U.S. stocks stood where they had been 13 years earlier, the financial system was collapsing and investors thought a repeat of the Great Depression was on the way.

It was, of course, a great time to buy. Including dividends, investors who bought the S&P have made an annualized return of almost 18% since then. Those who bought Citi made 21% a year. Score 10 out of 10 for the contrarian.

It is easy to vow that next time—and there will be a next time—you'll be a buyer, not a seller. You will recognize the capitulation by investors, understand that governments won't allow the financial system to collapse and go all-in.

Except, how would you know? The market had been diving for months, and contrarians who bought in lost money too. The stock collapse in October 2008 after Lehman Brothers was scary enough to bring up breakfast, but far from the end.

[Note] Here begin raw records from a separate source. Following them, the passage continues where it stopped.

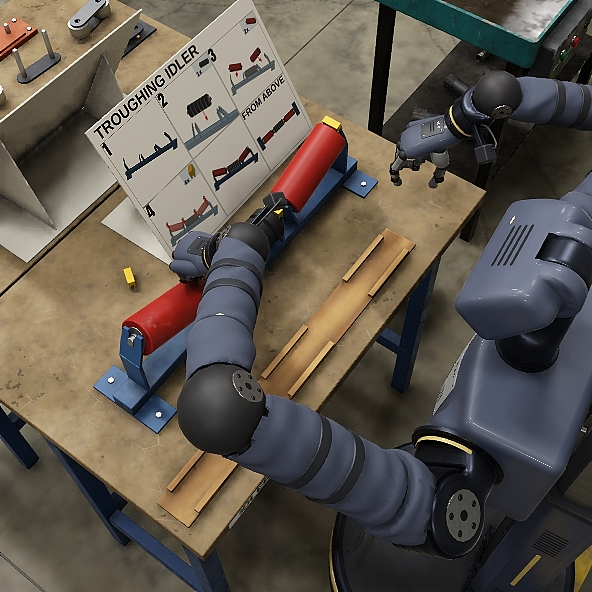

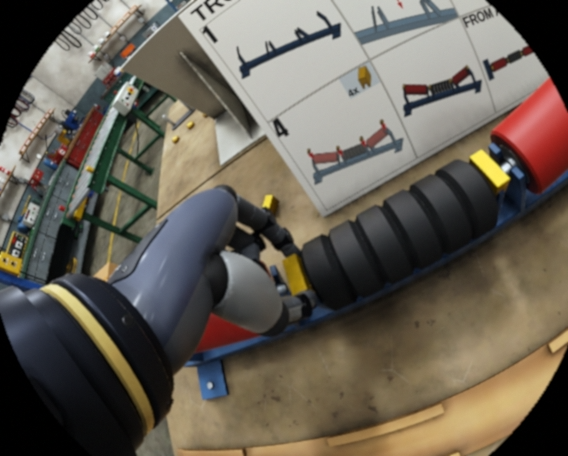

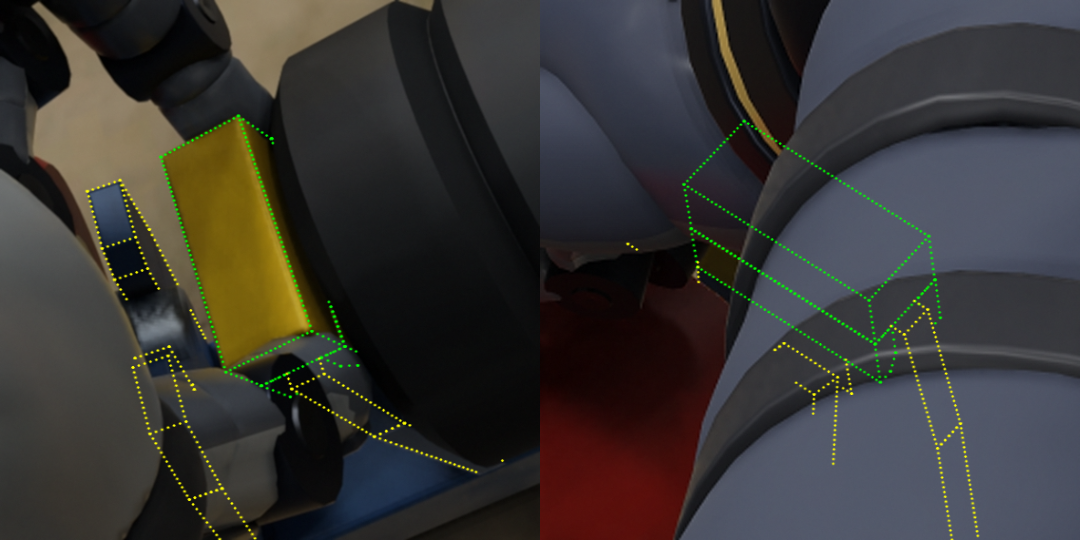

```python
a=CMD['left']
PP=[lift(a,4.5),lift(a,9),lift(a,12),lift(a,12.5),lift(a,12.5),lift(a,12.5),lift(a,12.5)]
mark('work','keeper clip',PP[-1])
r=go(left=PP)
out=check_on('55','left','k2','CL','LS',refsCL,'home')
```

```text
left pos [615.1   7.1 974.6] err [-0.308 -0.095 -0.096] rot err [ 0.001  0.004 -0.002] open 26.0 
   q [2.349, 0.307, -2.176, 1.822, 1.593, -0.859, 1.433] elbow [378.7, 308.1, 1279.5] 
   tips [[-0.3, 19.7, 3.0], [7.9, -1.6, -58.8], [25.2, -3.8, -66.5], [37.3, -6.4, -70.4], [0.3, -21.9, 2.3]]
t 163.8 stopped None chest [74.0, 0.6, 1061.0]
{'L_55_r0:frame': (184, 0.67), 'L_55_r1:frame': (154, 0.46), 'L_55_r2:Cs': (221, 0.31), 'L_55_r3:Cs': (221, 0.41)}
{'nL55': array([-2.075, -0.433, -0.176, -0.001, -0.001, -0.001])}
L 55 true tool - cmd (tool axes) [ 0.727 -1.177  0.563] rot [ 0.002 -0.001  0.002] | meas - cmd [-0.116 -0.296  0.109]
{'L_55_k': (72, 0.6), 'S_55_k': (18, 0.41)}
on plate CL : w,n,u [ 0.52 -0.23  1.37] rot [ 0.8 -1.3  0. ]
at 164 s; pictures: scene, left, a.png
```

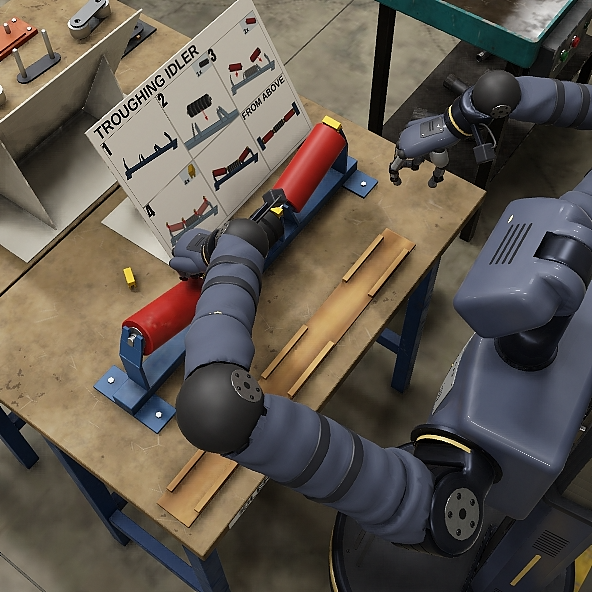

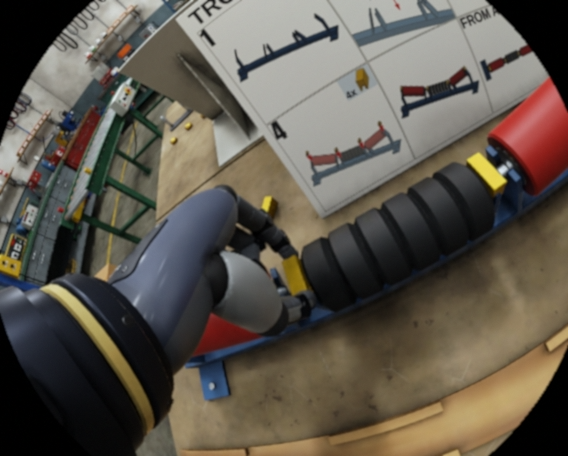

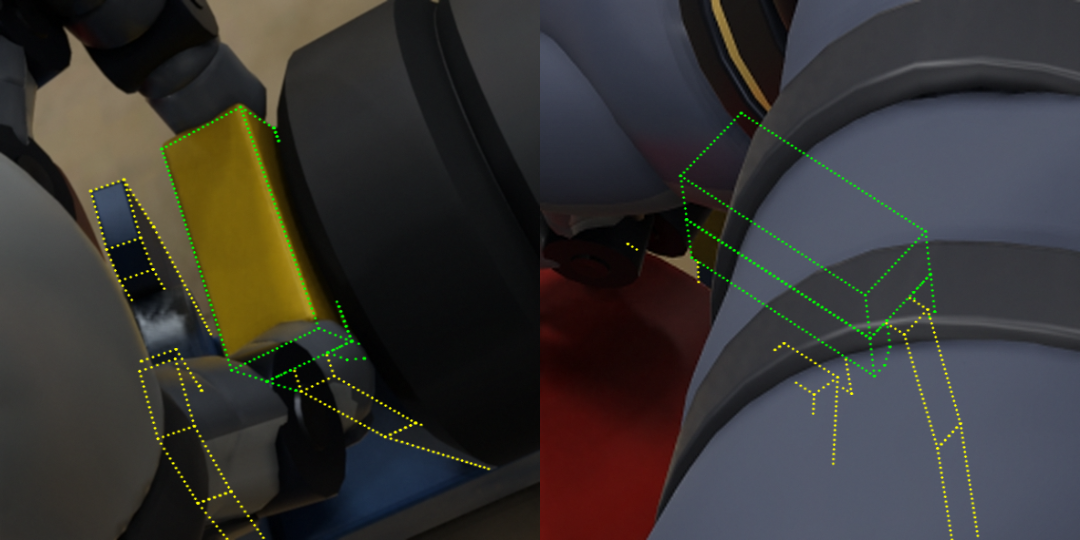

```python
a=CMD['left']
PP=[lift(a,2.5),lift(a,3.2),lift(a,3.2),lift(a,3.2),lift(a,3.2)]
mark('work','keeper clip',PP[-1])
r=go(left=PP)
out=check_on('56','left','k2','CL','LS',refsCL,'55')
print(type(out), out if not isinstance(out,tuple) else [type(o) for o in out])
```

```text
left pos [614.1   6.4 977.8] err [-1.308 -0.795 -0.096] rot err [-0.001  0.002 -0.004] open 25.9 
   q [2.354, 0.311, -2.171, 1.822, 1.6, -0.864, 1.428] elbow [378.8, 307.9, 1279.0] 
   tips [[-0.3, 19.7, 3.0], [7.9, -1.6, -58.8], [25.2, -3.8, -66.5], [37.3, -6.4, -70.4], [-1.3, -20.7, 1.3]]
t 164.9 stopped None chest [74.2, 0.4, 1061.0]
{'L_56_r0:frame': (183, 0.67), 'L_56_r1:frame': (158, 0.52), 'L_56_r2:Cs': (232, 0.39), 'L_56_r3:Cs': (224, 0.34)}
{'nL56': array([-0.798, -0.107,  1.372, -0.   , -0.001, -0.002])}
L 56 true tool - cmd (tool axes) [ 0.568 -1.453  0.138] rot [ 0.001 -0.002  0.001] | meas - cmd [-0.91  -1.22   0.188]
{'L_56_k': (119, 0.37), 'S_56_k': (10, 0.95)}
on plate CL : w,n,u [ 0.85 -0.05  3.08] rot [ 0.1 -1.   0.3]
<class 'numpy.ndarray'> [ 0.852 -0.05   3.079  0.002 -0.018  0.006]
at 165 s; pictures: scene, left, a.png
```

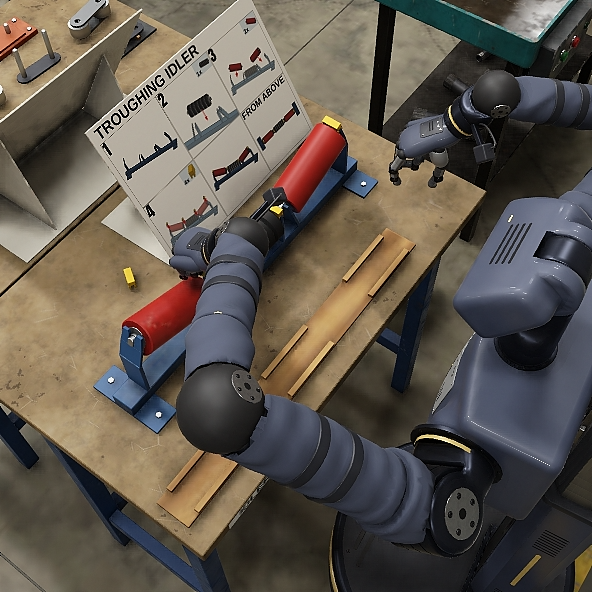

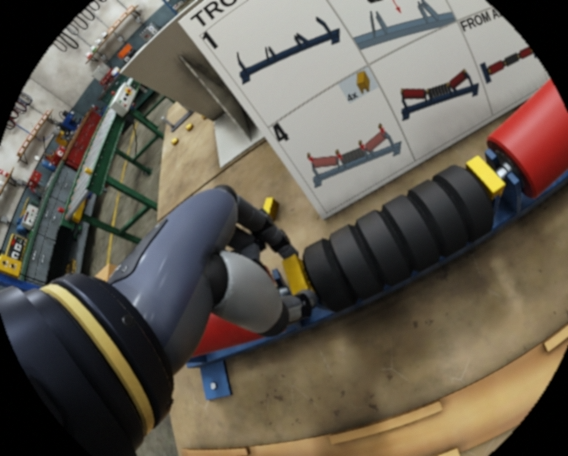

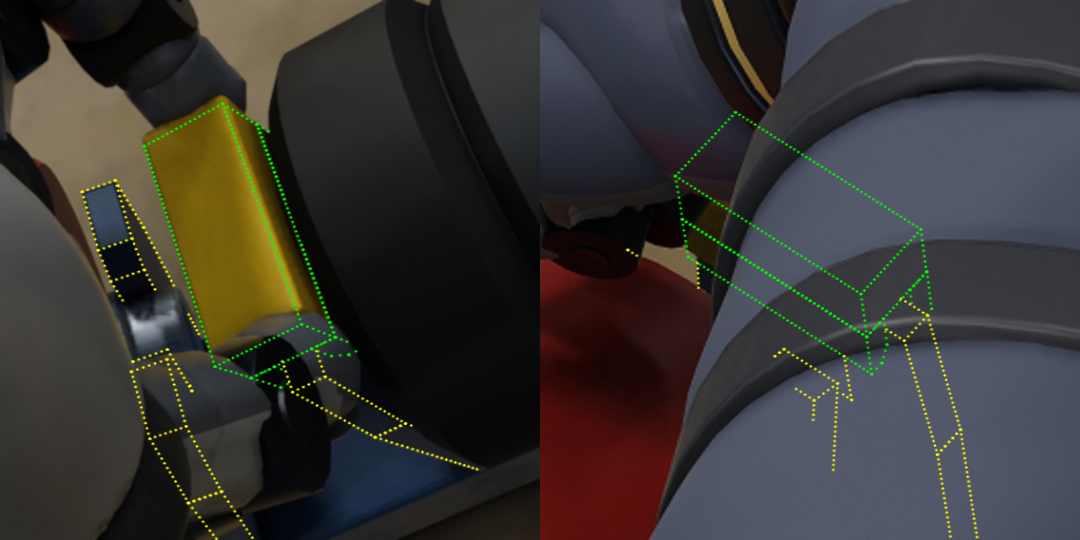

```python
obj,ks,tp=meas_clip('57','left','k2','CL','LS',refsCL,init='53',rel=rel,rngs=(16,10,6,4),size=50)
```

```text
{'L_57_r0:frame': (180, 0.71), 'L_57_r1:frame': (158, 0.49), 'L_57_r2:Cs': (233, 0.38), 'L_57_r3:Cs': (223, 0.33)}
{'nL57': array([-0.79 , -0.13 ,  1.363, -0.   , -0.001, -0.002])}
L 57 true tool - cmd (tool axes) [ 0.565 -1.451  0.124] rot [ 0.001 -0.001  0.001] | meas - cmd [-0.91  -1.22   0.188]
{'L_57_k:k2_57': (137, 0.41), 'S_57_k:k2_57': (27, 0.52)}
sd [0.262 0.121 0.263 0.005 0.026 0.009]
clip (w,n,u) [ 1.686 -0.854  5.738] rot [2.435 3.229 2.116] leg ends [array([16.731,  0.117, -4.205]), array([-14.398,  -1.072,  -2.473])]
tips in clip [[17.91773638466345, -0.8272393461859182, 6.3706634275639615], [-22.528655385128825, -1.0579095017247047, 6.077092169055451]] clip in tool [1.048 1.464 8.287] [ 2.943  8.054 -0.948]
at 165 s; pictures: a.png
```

After Congress rejected the TARP bailout the fall was even bigger, and governments and central banks agreed to unprecedented joint action to save the world economy. Contrarians who thought they timed it perfectly and bought at the Oct. 27 low in 2008 went on to lose 20% by the time the S&P hit 666.

If this sounds like a counsel of despair, there's worse. Even if you successfully picked the bottom, would you have held for 10 years? It's easy to say that of course you would be a buy-and-hold investor. But even with perfect hindsight there were plenty of great reasons to sell along the way.

In 2010, the Greek crisis came and with it the realization that the financial crisis would have long-lasting effects. In the U.S. fear of recession grew, the Federal Reserve reintroduced emergency bond-buying and the dollar slumped. When the S&P was down 17%, would you be calm, or selling to lock in what was left of your profit?

In 2011, through self-induced crisis, the U.S. came close to defaulting on Treasurys and lost its triple-A credit rating. The eurozone crisis turned critical, and investors realized that China's stimulus—the biggest of all the efforts to end the global financial crisis—would have painful aftereffects. The bull market came to an end, at least on an intraday basis, as the S&P plummeted 22% between May and October and emerging stocks fell almost a third. It looked like a global recession might be on the way. Again, would you be able to ignore the temptation to lock in profit?

It was even worse in 2012 for those watching Europe, as the eurozone appeared to be on the brink of breakup. U.S. stocks didn't react so badly, but the news was unrelentingly bad. It was tempting to get out before the market woke up to how big the danger was.

In 2013 came the Taper Tantrum, as markets worried that the Fed might be about to kill the recovery by raising rates, pushing emerging markets into a panic. Still, if you focused only on the U.S. you found it easier to hold on, with the S&P falling less than 10% at its worst point.

In 2014, there was an Ebola epidemic, U.S. bombing of Syria and more Fed concerns, and the VIX index (.VIX) of implied volatility jumped above 30 as stocks fell just under 10% in 18 trading days. If you phoned a friend for advice, it would most likely be "Sell!"

If you were still holding on to your stocks in 2015, it was probably because you had lost your trading account password. A Chinese stock bubble inflated and then burst, Beijing devalued its currency and an oil-price collapse brought fear of a new U.S. recession. From the optimism of the summer of 2015 the S&P had lost 15% by February 2016, as oil company failures threatened a wave of bond defaults.

If you somehow made it through, you were fine until last year's ructions. Did you sell in February, before the volatility shock knocked 12% off stocks? Or in October, before the bear market knocked stocks down more than 20% to December's intraday low? If you did, congratulations! You timed one of history's best-ever market runs, almost as good as the 10-year stretch from the 1990 recession to the dot-com bubble.

Those who sold at last October's all-time high for U.S. stocks might be proved right if the market rebound ends up being temporary and a recession drags down earnings and valuations. Or investors might once more shrug off fears, the economy lumbers on and stocks mount yet another surprising gain. It should be obvious that timing market lows is exceptionally difficult. Timing the highs is just as hard. But it's worth keeping that brokerage-account password handy, because the end of this cycle might not be too far off.